Sydney-based games developer SSG recently released Warlord Battlecry II. The game took over 12 people around 15 months to develop, and relied heavily on outsourcing work to freelance 3D artists.

Twenty years ago, when SSG vice president Gregor Whiley began developing games for Apple II and Commodore 64s, a really complex game may have required the luxury of two developers, working part-time on the project while they kept their "real jobs" on the side.

These days, according to Whiley, the games industry does not allow any room for nostalgia or sentimentality. Games mean business, in no uncertain terms, and staying in the games business means taking the business of games very seriously.

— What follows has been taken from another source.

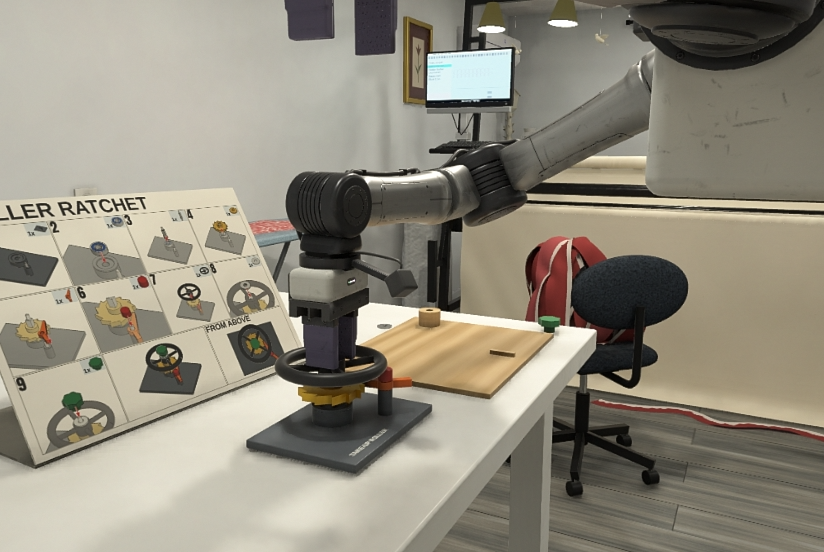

"When you are dealing with publishers you are talking about very large companies, they are not in the slightest bit sentimental and the corporate graveyard for games developers is pretty chock-a-block," Whiley said. "Publishers will do everything they can to reduce their risks, they need to know the new game will look every bit as good as its competition and they want to know the developers will actually get the job done."

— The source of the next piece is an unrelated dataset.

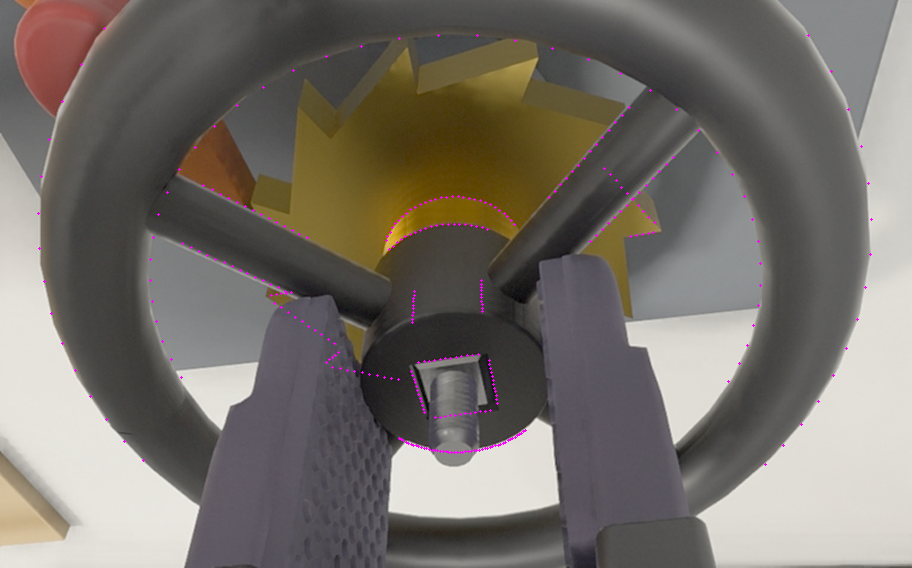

According to Whiley, most games don't make any money whatsoever, with publishers and distributors betting on the spectacular success of one or two to pay for the development of the rest.

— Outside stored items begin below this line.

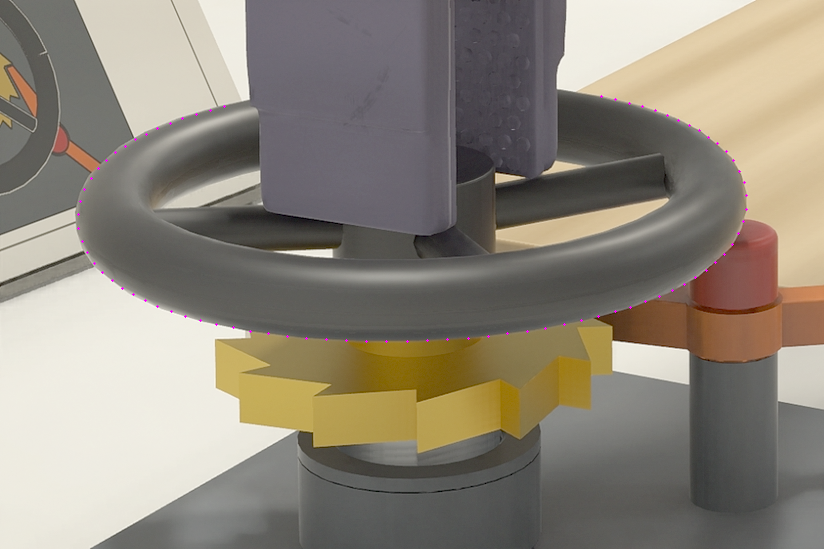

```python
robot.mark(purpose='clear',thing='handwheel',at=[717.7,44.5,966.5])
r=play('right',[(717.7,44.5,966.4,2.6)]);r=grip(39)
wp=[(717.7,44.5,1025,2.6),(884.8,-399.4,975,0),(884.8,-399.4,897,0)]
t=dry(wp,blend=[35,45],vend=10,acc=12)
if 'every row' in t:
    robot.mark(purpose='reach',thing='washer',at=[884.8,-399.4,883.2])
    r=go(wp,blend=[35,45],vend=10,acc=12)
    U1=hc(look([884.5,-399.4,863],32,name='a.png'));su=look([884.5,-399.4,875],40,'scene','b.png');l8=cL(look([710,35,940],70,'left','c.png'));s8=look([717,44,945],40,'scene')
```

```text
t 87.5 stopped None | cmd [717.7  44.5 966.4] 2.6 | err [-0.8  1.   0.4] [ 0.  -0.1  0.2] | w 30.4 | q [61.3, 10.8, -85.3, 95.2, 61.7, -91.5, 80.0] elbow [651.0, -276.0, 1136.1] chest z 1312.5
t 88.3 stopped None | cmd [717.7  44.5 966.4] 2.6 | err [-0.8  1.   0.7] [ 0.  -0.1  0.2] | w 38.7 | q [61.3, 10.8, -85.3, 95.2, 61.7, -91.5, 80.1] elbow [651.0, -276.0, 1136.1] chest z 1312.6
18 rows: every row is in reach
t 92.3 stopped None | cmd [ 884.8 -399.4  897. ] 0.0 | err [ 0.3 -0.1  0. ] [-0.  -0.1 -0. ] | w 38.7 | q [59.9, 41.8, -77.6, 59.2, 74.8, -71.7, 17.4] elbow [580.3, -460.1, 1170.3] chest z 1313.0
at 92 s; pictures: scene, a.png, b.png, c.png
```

Hence the tendency to compare the games developer business with certain aspects of the entertainment industry, rather than other modes of software development.

"We use technology to deliver it, but we are really in the entertainment business," explained Whiley's long time counterpart Adam Lancman. "We are competing against music and movies, it is all about predicting trends and staying in tune which what is happening in popular culture, securing licensing rights to movie titles and so forth."

Like Whiley, Lancman has spent more than 20 years in the games development industry. He began under his own Beam International brand in 1980, and after attempting to bridge the divide between publishing and development for seven years he sold off half the business and began to focus wholly on the latter. In 1999, Beam International was bought by French publisher and distributor Infogrames, and Lancman stayed on to head up their Australian operations.

"Infogrames are hungry for content, now we have four teams of people developing on the next generation platforms," Lancman said. "The next generation platforms like the X Box and PlayStation II take teams of around 30 people and can run for anywhere up to 18 months, we are talking about investments of anywhere up to US$6 million or more."

And if pundits' predictions are right, the games developer industry in Australia is in line for continued growth.